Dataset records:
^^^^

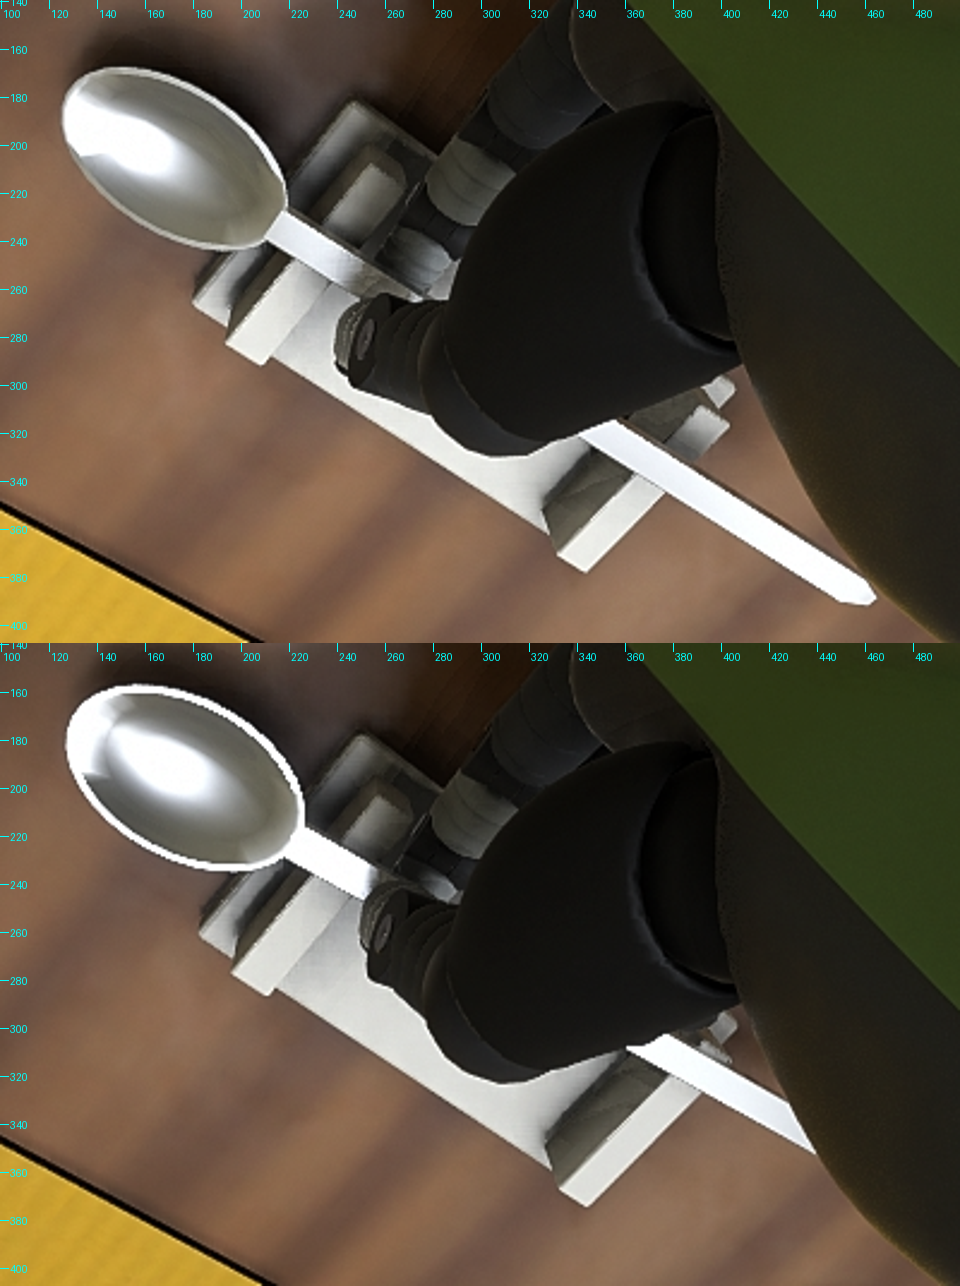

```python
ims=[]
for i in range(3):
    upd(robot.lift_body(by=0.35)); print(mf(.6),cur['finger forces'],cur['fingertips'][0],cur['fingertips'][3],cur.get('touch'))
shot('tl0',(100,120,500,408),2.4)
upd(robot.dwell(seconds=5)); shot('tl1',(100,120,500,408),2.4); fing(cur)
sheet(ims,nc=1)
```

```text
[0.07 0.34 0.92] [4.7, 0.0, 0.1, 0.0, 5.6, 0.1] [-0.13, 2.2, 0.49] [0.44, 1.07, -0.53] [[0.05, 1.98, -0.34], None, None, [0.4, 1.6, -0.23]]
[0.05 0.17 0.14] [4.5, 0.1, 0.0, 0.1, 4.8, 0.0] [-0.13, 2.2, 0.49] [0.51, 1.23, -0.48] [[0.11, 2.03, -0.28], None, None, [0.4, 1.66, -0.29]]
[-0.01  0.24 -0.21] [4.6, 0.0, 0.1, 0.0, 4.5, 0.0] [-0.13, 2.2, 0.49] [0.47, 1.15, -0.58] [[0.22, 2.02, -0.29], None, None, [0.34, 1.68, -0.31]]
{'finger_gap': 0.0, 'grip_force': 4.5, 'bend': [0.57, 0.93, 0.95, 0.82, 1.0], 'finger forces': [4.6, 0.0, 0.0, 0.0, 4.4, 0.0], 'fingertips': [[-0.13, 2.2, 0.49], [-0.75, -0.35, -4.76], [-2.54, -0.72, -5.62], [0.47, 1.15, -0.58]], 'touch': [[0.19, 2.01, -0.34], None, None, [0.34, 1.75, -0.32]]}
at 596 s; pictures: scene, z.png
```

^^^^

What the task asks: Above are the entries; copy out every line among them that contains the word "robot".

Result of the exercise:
    upd(robot.lift_body(by=0.35)); print(mf(.6),cur['finger forces'],cur['fingertips'][0],cur['fingertips'][3],cur.get('touch'))
upd(robot.dwell(seconds=5)); shot('tl1',(100,120,500,408),2.4); fing(cur)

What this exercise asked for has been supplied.